The most common stroke-related disabilities we treat in the hospital setting involve speech and language skills, and swallowing. Because strokes affect different areas of the brain, the problems people face in recovery can vary widely. For example, a stroke in the left side of the brain can impair speech and language, whereas a stroke in the right side can have an impact on cognitive functions such as the abilities to reason, problem solve, and remember. Anyone who has had a stroke should be evaluated by a speech-language therapist.

Aren't speech and language the same thing?

Speech and language are connected, but different. Speech is the dynamic production of voice sounds for communication. Language comprises the organization of our thoughts into words and sentences to convey something meaningful. Stroke can impact both speech and language, or just one and not the other.

How do strokes affect swallowing?

A stroke can impact areas of the brain that control movement of the muscles in the mouth, the pharynx (or throat), and in the laryngeal area (which includes the vocal cords). Strokes can also affect enervation, resulting in reduced sensation in the throat. This means that people aren't aware of the weakness they are experiencing. They may have trouble swallowing food and liquid, which puts them at risk for aspiration, meaning that materials are passing into the lungs. For the elderly, aspiration can be fatal because it may lead to pneumonia.

What role does the speech-language pathologist play?

We are often called in within 24 hours of hospital admission to assess patients who have had strokes. During a clinical evaluation at the bedside, we observe the eating and swallowing process. We try to determine how effectively the patient can move food from the front of the mouth to the back of the throat. We assess how effectively and safely they swallow. By observing the entire cycle, we can make recommendations on diet, oral exercises, and compensatory strategies to make swallowing safe.
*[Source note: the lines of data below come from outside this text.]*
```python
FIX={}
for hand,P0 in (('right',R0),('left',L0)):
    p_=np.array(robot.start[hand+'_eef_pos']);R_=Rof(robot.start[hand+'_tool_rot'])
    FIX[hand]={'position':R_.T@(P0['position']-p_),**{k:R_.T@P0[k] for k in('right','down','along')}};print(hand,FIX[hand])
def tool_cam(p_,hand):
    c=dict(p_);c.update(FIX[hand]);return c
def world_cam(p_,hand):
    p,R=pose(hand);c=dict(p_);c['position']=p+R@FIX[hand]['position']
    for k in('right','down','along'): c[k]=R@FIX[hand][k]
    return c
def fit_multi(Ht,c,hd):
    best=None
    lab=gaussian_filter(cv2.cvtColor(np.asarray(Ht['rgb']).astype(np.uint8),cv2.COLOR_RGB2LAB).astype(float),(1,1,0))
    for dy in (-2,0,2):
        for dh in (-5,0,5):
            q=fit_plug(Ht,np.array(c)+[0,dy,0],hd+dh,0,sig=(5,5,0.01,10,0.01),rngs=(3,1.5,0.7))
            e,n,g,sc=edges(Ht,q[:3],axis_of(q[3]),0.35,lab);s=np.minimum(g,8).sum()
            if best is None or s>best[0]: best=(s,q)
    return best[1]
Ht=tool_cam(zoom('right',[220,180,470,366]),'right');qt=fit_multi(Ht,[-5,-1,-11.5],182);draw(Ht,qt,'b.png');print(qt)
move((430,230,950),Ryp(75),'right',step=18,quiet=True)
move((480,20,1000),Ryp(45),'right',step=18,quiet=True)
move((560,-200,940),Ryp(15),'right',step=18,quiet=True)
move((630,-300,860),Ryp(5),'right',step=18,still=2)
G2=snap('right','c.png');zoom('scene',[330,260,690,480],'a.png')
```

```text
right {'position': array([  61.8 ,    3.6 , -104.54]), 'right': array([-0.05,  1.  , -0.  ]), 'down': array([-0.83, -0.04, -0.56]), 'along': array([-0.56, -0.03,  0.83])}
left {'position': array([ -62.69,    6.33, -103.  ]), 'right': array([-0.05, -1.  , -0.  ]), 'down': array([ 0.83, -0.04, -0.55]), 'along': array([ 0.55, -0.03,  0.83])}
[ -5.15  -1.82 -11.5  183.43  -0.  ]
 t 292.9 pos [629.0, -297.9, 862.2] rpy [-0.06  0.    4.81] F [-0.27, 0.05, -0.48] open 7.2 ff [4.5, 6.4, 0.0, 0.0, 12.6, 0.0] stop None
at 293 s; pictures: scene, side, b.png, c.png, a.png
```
Sometimes we will order a videofluoroscopy study to get a clearer idea if food is going into the esophagus or is heading for the lungs.

How do you help people whose communication skills have been impaired by stroke?
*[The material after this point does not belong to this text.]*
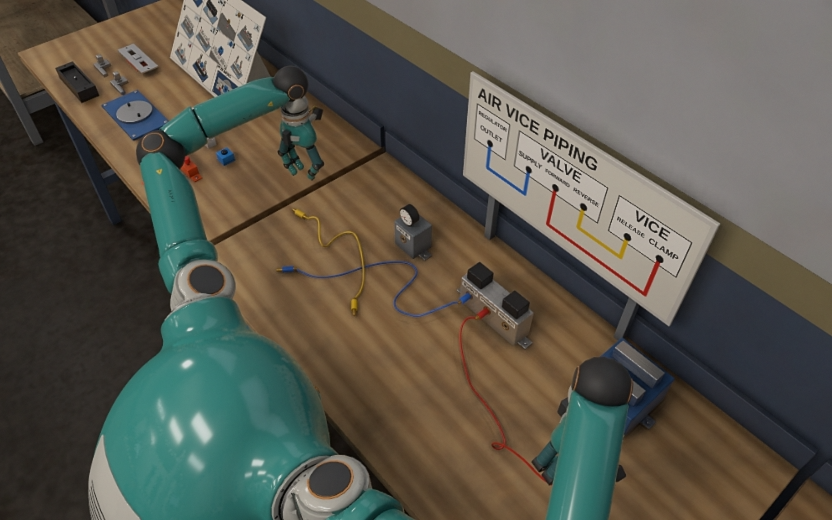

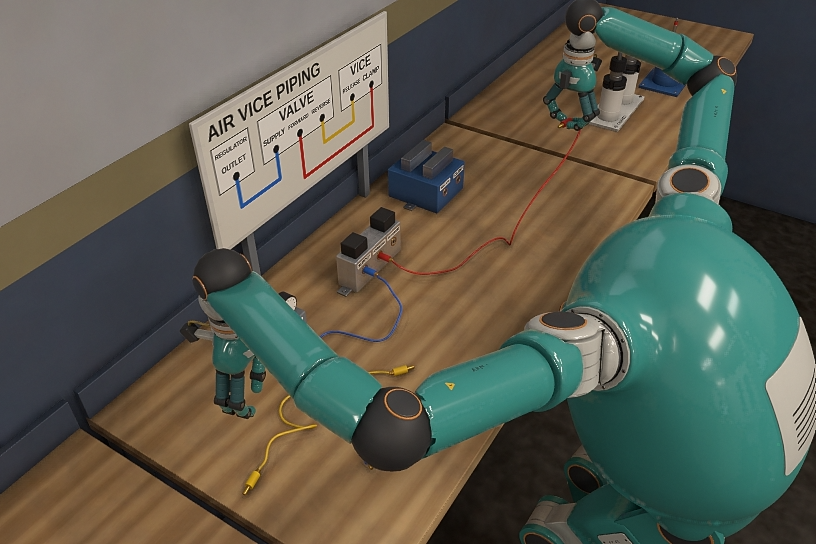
We start by examining all parameters of communication including language comprehension and the person's ability to find the right words and express entire thoughts. We also assess the quality of the voice and the ability to articulate clearly. Once we have determined both their capabilities and the areas in which they have difficulty, we can target treatment strategies for developing means of communication. It is important that patients recovering from stroke are able to communicate their needs. And for those patients who have lost their ability to understand what is being said to them, we start building those skills.

How long does it take to recover?

Everyone's recovery is different, depending on the location and severity of the stroke. Most spontaneous recovery occurs in the first three to six months following the stroke. Speech-language therapists can help patients make the most of that recovery and we can help patients develop compensatory strategies for areas in which they will not fully regain their abilities.

The more we challenge and stimulate the brain, the more likely we are to continue to make gains over time. This means that people should continue talking even if it is difficult. They should try to read and write and attempt to learn new skills. For many of the elderly this might even include learning to use a computer. Through continual use of each different communication mode affected by the stroke, many people continue to improve. Some recoveries are pretty miraculous.

Phyllis Mazurski is a speech-language pathologist in the Department of Rehabilitation at Cayuga Medical Center. She holds a master's degree in speech pathology from Boston University and has 20 years of rehabilitation experience, primarily in the hospital setting. She sees inpatients on the Medical Rehabilitation Unit and sees outpatients on referral from their physicians.